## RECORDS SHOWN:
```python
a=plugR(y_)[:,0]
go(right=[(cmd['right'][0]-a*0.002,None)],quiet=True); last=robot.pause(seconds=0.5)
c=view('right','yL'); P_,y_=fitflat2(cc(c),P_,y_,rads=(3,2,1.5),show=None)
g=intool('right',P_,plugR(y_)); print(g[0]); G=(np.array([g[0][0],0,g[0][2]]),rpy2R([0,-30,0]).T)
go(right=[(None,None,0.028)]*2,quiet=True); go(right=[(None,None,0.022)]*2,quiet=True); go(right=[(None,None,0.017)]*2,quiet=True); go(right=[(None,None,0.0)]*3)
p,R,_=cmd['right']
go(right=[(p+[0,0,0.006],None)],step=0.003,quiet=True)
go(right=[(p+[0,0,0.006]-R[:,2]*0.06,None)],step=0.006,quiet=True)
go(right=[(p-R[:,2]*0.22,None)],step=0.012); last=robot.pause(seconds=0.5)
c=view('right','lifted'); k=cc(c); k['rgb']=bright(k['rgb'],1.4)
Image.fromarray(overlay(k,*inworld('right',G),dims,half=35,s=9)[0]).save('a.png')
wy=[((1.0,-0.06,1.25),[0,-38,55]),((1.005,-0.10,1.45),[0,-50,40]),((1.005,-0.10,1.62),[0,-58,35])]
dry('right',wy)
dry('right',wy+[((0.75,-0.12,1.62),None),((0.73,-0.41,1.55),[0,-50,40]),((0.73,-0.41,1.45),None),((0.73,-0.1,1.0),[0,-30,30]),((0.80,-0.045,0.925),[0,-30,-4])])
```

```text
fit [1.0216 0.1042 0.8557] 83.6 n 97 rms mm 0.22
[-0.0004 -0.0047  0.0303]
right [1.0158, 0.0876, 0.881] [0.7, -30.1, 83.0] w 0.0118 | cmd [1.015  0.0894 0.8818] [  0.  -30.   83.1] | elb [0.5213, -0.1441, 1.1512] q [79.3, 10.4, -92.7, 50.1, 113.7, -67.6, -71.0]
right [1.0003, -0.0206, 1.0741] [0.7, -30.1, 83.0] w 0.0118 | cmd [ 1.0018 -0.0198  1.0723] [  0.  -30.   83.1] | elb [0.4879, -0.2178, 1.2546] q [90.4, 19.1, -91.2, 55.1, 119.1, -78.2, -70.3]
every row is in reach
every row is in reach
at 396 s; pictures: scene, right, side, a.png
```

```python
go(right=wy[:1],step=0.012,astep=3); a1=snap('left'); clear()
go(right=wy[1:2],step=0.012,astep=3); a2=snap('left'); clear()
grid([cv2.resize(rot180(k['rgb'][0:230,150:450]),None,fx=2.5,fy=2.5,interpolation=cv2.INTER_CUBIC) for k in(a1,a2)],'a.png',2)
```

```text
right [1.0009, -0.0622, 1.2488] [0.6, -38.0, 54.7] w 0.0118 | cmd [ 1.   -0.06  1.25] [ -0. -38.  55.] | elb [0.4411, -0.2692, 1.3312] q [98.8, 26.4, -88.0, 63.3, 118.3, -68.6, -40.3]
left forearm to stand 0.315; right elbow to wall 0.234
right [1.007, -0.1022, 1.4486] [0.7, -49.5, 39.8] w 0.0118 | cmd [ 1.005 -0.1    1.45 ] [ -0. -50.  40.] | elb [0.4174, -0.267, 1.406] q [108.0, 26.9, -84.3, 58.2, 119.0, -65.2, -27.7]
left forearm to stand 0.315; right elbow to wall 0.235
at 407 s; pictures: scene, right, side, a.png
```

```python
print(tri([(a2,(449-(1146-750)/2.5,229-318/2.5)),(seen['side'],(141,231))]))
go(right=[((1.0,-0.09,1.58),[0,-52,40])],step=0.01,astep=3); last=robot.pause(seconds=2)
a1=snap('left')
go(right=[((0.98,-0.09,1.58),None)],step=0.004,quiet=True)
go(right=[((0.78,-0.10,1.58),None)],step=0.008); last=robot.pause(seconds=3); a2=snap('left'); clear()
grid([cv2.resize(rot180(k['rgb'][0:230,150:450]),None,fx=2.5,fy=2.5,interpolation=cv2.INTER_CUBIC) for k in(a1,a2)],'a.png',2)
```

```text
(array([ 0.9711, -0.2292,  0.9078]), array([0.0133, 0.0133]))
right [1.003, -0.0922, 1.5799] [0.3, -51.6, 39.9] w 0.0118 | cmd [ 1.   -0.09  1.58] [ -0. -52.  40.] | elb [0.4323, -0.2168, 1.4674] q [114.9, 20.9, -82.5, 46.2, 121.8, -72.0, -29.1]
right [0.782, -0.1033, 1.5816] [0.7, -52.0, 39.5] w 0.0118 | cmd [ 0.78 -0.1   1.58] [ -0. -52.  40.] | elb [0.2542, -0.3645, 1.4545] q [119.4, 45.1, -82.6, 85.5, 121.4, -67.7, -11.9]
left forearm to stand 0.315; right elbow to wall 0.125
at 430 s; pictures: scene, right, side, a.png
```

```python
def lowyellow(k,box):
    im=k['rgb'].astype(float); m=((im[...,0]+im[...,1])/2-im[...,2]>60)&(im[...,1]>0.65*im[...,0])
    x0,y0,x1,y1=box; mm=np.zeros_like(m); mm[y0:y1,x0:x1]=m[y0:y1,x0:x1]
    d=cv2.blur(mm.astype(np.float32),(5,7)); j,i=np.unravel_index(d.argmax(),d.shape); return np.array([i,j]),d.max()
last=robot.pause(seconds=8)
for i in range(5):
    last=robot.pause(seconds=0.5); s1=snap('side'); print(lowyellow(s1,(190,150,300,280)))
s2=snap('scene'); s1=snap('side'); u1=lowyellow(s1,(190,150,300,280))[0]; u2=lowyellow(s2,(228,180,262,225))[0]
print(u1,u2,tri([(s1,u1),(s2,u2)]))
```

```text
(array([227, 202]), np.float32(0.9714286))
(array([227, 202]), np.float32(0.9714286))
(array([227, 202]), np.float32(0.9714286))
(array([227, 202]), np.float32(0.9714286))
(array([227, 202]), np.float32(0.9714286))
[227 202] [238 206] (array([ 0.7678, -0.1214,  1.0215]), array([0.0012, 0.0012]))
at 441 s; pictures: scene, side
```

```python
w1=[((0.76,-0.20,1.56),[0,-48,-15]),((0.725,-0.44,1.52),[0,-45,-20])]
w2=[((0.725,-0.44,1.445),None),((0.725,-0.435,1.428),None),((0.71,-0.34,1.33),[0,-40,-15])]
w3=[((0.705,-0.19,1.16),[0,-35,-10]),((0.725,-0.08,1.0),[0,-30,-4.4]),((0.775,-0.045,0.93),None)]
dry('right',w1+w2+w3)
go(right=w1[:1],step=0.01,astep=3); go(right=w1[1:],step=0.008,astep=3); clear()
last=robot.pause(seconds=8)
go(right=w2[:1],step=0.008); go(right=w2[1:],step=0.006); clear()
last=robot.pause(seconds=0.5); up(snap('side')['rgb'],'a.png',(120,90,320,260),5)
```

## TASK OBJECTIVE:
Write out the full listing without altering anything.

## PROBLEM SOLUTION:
```python
a=plugR(y_)[:,0]
go(right=[(cmd['right'][0]-a*0.002,None)],quiet=True); last=robot.pause(seconds=0.5)
c=view('right','yL'); P_,y_=fitflat2(cc(c),P_,y_,rads=(3,2,1.5),show=None)
g=intool('right',P_,plugR(y_)); print(g[0]); G=(np.array([g[0][0],0,g[0][2]]),rpy2R([0,-30,0]).T)
go(right=[(None,None,0.028)]*2,quiet=True); go(right=[(None,None,0.022)]*2,quiet=True); go(right=[(None,None,0.017)]*2,quiet=True); go(right=[(None,None,0.0)]*3)
p,R,_=cmd['right']
go(right=[(p+[0,0,0.006],None)],step=0.003,quiet=True)
go(right=[(p+[0,0,0.006]-R[:,2]*0.06,None)],step=0.006,quiet=True)
go(right=[(p-R[:,2]*0.22,None)],step=0.012); last=robot.pause(seconds=0.5)
c=view('right','lifted'); k=cc(c); k['rgb']=bright(k['rgb'],1.4)
Image.fromarray(overlay(k,*inworld('right',G),dims,half=35,s=9)[0]).save('a.png')
wy=[((1.0,-0.06,1.25),[0,-38,55]),((1.005,-0.10,1.45),[0,-50,40]),((1.005,-0.10,1.62),[0,-58,35])]
dry('right',wy)
dry('right',wy+[((0.75,-0.12,1.62),None),((0.73,-0.41,1.55),[0,-50,40]),((0.73,-0.41,1.45),None),((0.73,-0.1,1.0),[0,-30,30]),((0.80,-0.045,0.925),[0,-30,-4])])
```

```text
fit [1.0216 0.1042 0.8557] 83.6 n 97 rms mm 0.22
[-0.0004 -0.0047  0.0303]
right [1.0158, 0.0876, 0.881] [0.7, -30.1, 83.0] w 0.0118 | cmd [1.015  0.0894 0.8818] [  0.  -30.   83.1] | elb [0.5213, -0.1441, 1.1512] q [79.3, 10.4, -92.7, 50.1, 113.7, -67.6, -71.0]
right [1.0003, -0.0206, 1.0741] [0.7, -30.1, 83.0] w 0.0118 | cmd [ 1.0018 -0.0198  1.0723] [  0.  -30.   83.1] | elb [0.4879, -0.2178, 1.2546] q [90.4, 19.1, -91.2, 55.1, 119.1, -78.2, -70.3]
every row is in reach
every row is in reach
at 396 s; pictures: scene, right, side, a.png
```

```python
go(right=wy[:1],step=0.012,astep=3); a1=snap('left'); clear()
go(right=wy[1:2],step=0.012,astep=3); a2=snap('left'); clear()
grid([cv2.resize(rot180(k['rgb'][0:230,150:450]),None,fx=2.5,fy=2.5,interpolation=cv2.INTER_CUBIC) for k in(a1,a2)],'a.png',2)
```

```text
right [1.0009, -0.0622, 1.2488] [0.6, -38.0, 54.7] w 0.0118 | cmd [ 1.   -0.06  1.25] [ -0. -38.  55.] | elb [0.4411, -0.2692, 1.3312] q [98.8, 26.4, -88.0, 63.3, 118.3, -68.6, -40.3]
left forearm to stand 0.315; right elbow to wall 0.234
right [1.007, -0.1022, 1.4486] [0.7, -49.5, 39.8] w 0.0118 | cmd [ 1.005 -0.1    1.45 ] [ -0. -50.  40.] | elb [0.4174, -0.267, 1.406] q [108.0, 26.9, -84.3, 58.2, 119.0, -65.2, -27.7]
left forearm to stand 0.315; right elbow to wall 0.235
at 407 s; pictures: scene, right, side, a.png
```

```python
print(tri([(a2,(449-(1146-750)/2.5,229-318/2.5)),(seen['side'],(141,231))]))
go(right=[((1.0,-0.09,1.58),[0,-52,40])],step=0.01,astep=3); last=robot.pause(seconds=2)
a1=snap('left')
go(right=[((0.98,-0.09,1.58),None)],step=0.004,quiet=True)
go(right=[((0.78,-0.10,1.58),None)],step=0.008); last=robot.pause(seconds=3); a2=snap('left'); clear()
grid([cv2.resize(rot180(k['rgb'][0:230,150:450]),None,fx=2.5,fy=2.5,interpolation=cv2.INTER_CUBIC) for k in(a1,a2)],'a.png',2)
```

```text
(array([ 0.9711, -0.2292,  0.9078]), array([0.0133, 0.0133]))
right [1.003, -0.0922, 1.5799] [0.3, -51.6, 39.9] w 0.0118 | cmd [ 1.   -0.09  1.58] [ -0. -52.  40.] | elb [0.4323, -0.2168, 1.4674] q [114.9, 20.9, -82.5, 46.2, 121.8, -72.0, -29.1]
right [0.782, -0.1033, 1.5816] [0.7, -52.0, 39.5] w 0.0118 | cmd [ 0.78 -0.1   1.58] [ -0. -52.  40.] | elb [0.2542, -0.3645, 1.4545] q [119.4, 45.1, -82.6, 85.5, 121.4, -67.7, -11.9]
left forearm to stand 0.315; right elbow to wall 0.125
at 430 s; pictures: scene, right, side, a.png
```

```python
def lowyellow(k,box):
    im=k['rgb'].astype(float); m=((im[...,0]+im[...,1])/2-im[...,2]>60)&(im[...,1]>0.65*im[...,0])
    x0,y0,x1,y1=box; mm=np.zeros_like(m); mm[y0:y1,x0:x1]=m[y0:y1,x0:x1]
    d=cv2.blur(mm.astype(np.float32),(5,7)); j,i=np.unravel_index(d.argmax(),d.shape); return np.array([i,j]),d.max()
last=robot.pause(seconds=8)
for i in range(5):
    last=robot.pause(seconds=0.5); s1=snap('side'); print(lowyellow(s1,(190,150,300,280)))
s2=snap('scene'); s1=snap('side'); u1=lowyellow(s1,(190,150,300,280))[0]; u2=lowyellow(s2,(228,180,262,225))[0]
print(u1,u2,tri([(s1,u1),(s2,u2)]))
```

```text
(array([227, 202]), np.float32(0.9714286))
(array([227, 202]), np.float32(0.9714286))
(array([227, 202]), np.float32(0.9714286))
(array([227, 202]), np.float32(0.9714286))
(array([227, 202]), np.float32(0.9714286))
[227 202] [238 206] (array([ 0.7678, -0.1214,  1.0215]), array([0.0012, 0.0012]))
at 441 s; pictures: scene, side
```

```python
w1=[((0.76,-0.20,1.56),[0,-48,-15]),((0.725,-0.44,1.52),[0,-45,-20])]
w2=[((0.725,-0.44,1.445),None),((0.725,-0.435,1.428),None),((0.71,-0.34,1.33),[0,-40,-15])]
w3=[((0.705,-0.19,1.16),[0,-35,-10]),((0.725,-0.08,1.0),[0,-30,-4.4]),((0.775,-0.045,0.93),None)]
dry('right',w1+w2+w3)
go(right=w1[:1],step=0.01,astep=3); go(right=w1[1:],step=0.008,astep=3); clear()
last=robot.pause(seconds=8)
go(right=w2[:1],step=0.008); go(right=w2[1:],step=0.006); clear()
last=robot.pause(seconds=0.5); up(snap('side')['rgb'],'a.png',(120,90,320,260),5)
```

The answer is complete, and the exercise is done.